Aussi, répond-elle parfaitement aux propos de Stuart  Hall : « les processus de formation de l’identité qui résistent aux frontières naturelles sont propres aux personnes qui (…) maintiennent des liens étroits avec leur  lieu d’origine et ses traditions (…) ces personnes conservent la culture, les traditions, la langue et l’histoire personnelle qui les ont marquées. La différence est que leur identité n’est et ne sera jamais unifiée dans le passé ancien du terme, car elle est irrévocablement le produit de plusieurs histoires et de plusieurs cultures interconnectées ». [1]

Tel est le cas des écrivains maghrébins de langue française qui tout en s’abreuvant des autres cultures, notamment de la culture française, sont restés attachés à leurs origines. Preuve en est, leurs productions littéraires abondent de références culturelles et identitaires propres à l’espace maghrébin.

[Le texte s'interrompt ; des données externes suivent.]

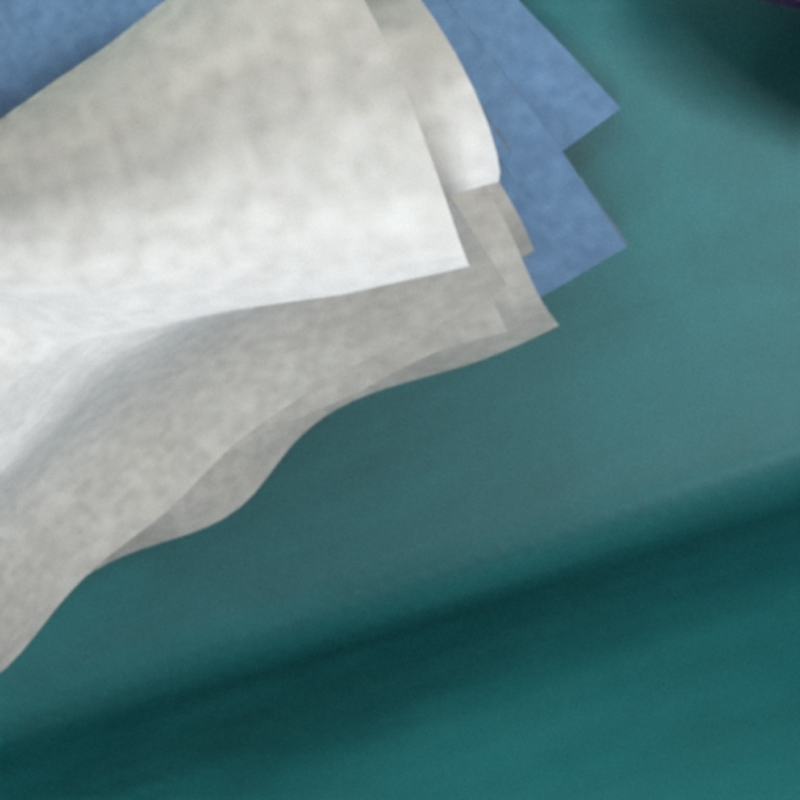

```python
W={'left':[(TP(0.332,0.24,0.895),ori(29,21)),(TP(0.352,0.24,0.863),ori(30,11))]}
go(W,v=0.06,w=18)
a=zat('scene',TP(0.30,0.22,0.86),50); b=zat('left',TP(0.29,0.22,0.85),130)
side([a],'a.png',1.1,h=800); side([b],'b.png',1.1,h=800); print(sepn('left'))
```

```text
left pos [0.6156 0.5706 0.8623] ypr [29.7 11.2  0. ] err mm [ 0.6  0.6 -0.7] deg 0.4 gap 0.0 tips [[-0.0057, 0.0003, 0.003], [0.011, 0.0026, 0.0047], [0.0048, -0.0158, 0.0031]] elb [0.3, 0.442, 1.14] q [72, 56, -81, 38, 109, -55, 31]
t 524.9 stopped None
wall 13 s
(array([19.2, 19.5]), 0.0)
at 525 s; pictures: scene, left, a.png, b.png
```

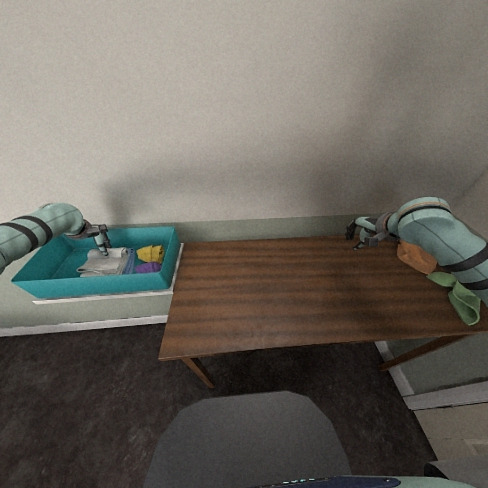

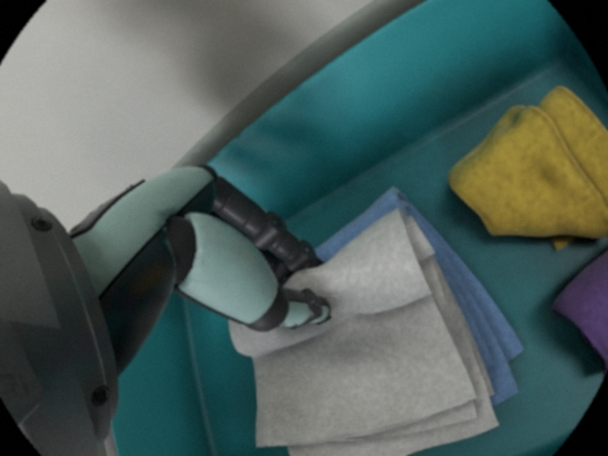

L’identité culturelle telle que véhiculée  par ladite littérature est plurielle. Elle est composite et porte la trace d’une mosaïque culturelle composée de plusieurs éléments où l’autochtone et l’étranger se mêlent pour enfanter, en fin de compte, ce qui est appelé communément l’identité culturelle maghrébine, même si cette dénomination dérange  quelques esprits et consciences soucieux d’une ouverture limitée sur autrui et allergiques à toute forme de réconciliation avec soi et avec les autres.                                            

La question de l’identité culturelle en littérature est et restera donc à jamais posée. L’évidence est ainsi de dire qu’il n’existe pas d’œuvres littéraires sans références  culturelles et identitaires. La littérature maghrébine d’expression française se présente, dans ce cas, comme le modèle le plus illustratif confirmant le rapport étroit entre littérature, culture et identité.

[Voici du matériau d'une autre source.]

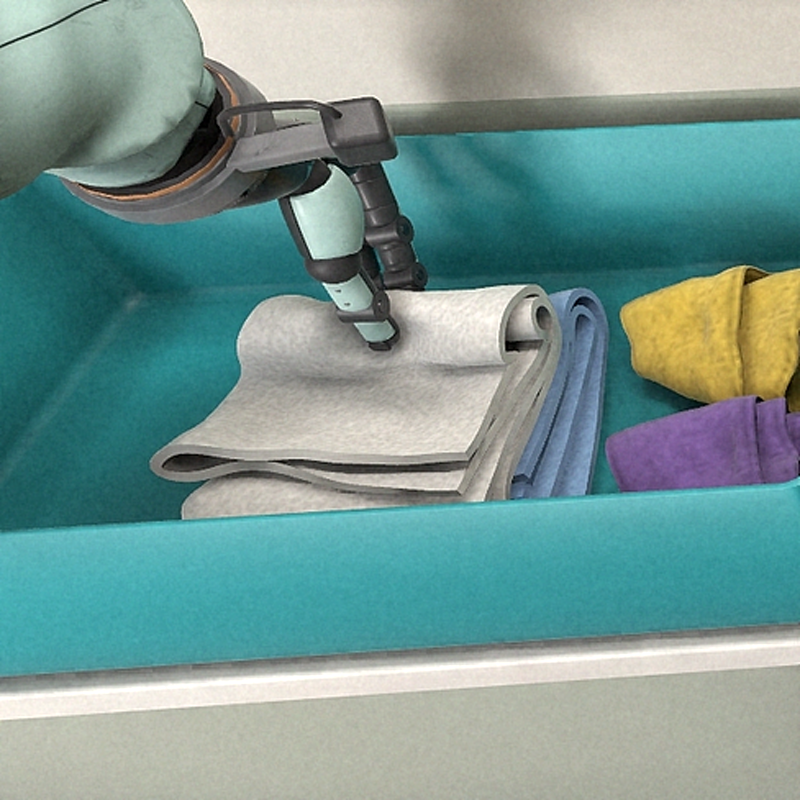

Pour ce, la  compréhension de cette littérature n’est  possible que si elle n’est pas accompagnée, d’une part, d’une reconnaissance de la spécificité de cette littérature dont : « [les] contenus ne sont pas neutres, [car] ils s’inscrivent dans un contexte marqué par un temps historique, sociologique et politique ainsi que par un lieu » [2] ; et d’autre part, d’une reconnaissance de la spécificité du texte littéraire qui peut se prêter à des lectures multiples dont fait partie la lecture culturelle. C’est ce qui est confirmé, du moins implicitement, par M. Picard  qui considère que : « le texte littéraire véhicule des images dont la reconnaissance, à travers un triple mouvement de sublimation, de projection et d’identification, confère au lecteur une identité ».[3] en l’occurrence et en ce qui nous concerne, c’est l’identité culturelle qui nous interpelle.

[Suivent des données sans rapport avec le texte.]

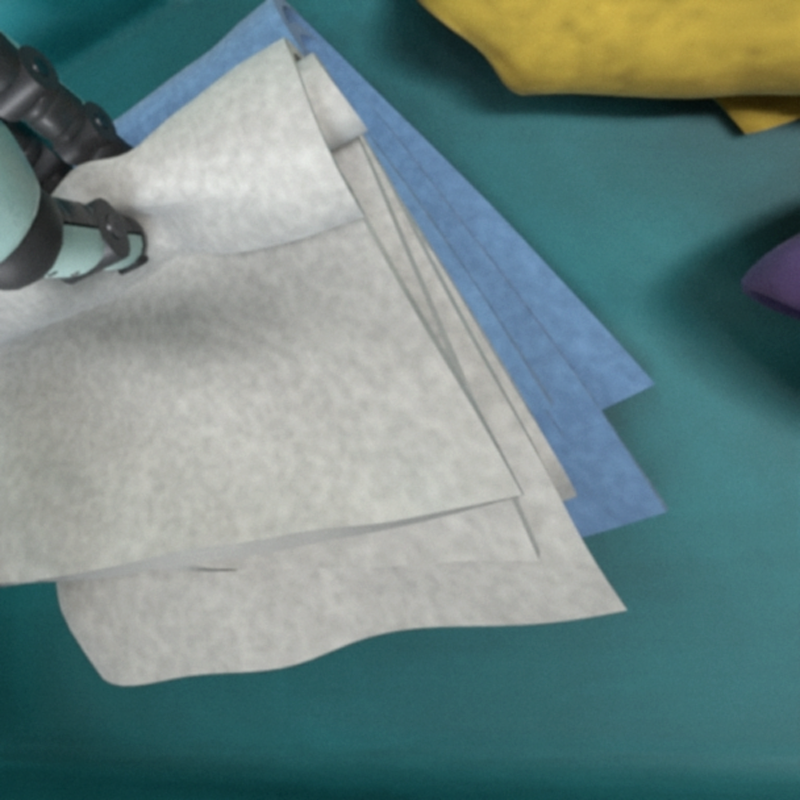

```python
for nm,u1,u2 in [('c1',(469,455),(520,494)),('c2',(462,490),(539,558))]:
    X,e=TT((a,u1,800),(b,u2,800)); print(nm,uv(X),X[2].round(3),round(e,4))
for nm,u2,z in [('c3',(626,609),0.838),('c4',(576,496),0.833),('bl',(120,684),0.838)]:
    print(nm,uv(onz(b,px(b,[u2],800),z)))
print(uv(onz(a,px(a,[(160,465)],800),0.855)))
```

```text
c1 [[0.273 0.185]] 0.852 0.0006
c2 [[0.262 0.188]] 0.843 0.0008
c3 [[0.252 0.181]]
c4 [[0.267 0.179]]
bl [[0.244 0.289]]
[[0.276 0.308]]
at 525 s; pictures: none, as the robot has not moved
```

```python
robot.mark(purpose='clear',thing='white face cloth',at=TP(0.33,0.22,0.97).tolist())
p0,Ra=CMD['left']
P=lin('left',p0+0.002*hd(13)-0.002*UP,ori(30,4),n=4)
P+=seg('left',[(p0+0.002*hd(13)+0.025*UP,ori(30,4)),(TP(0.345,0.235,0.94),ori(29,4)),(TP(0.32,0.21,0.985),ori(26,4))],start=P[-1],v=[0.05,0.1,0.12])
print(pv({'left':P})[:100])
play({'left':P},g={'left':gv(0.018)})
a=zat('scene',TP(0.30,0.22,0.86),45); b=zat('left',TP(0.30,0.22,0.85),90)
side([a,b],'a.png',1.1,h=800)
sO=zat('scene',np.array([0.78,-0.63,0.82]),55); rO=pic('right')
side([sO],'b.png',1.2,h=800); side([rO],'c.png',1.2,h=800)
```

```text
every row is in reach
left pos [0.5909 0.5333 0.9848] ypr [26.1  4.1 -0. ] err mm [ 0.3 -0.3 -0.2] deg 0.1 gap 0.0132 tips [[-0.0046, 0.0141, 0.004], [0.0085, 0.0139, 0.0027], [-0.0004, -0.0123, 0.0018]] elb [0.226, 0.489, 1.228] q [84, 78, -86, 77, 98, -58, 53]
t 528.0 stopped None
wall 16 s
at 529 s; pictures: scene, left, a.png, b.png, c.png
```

Une identité culturelle qui, ne s’étant pas développée isolément, n’a cessé et ne cesse d’être tout au long de son histoire à l’écoute des autres cultures. D’où l’idée qui stipule que l’isolement total de la culture n’existe pas. En effet, son mouvement  s’inscrit dans celui des cultures avoisinantes avec lesquelles elle a eu des contacts directs ou indirects.  Dans ce contexte, le contact avec la culture française n’est pas à démontrer. L’interculturalité est de fait une des caractéristiques majeures de la littérature maghrébine de langue française.

Reconnaître la dimension culturelle  de la littérature maghrébine de langue française, c’est admettre que les écrivains maghrébins de ladite littérature étaient incapables de se démarquer de leur langue d’origine porteuse de valeurs culturelles et identitaires.  Cette langue d’origine est, pour eux, un arrière-fond, un réservoir du dire affectif et poétique qui peut s’exprimer dans une autre langue, une langue seconde ; en l’occurrence la langue française.

De là, surgit la notion de «l’intraréférentialité » qui fait que certaines œuvres littéraires sont, dès leur naissance, le lieu privilégié de l’utilisation, parfois abondante et frappante, de références internes à l’espace culturel et identitaire de l’auteur ou de l’œuvre. Il s’agit donc d’une forme de littérature qui favorise le processus de l’affirmation culturelle et identitaire. Sa compréhension ne peut se faire sans le recours au registre référentiel culturel qui constitue, pour ce genre d’œuvres, la clé permettant au lecteur de plonger dans les profondeurs les plus lointaines de l’œuvre pour en scruter le sens.

A ce titre, plusieurs questions  dont nous ne retiendrons que les plus essentielles, et auxquelles nous essayerons de  répondre par la suite, s’imposent dès lors  à notre esprit :

1- La littérature doit-elle être située au cœur de toute action culturelle et identitaire ?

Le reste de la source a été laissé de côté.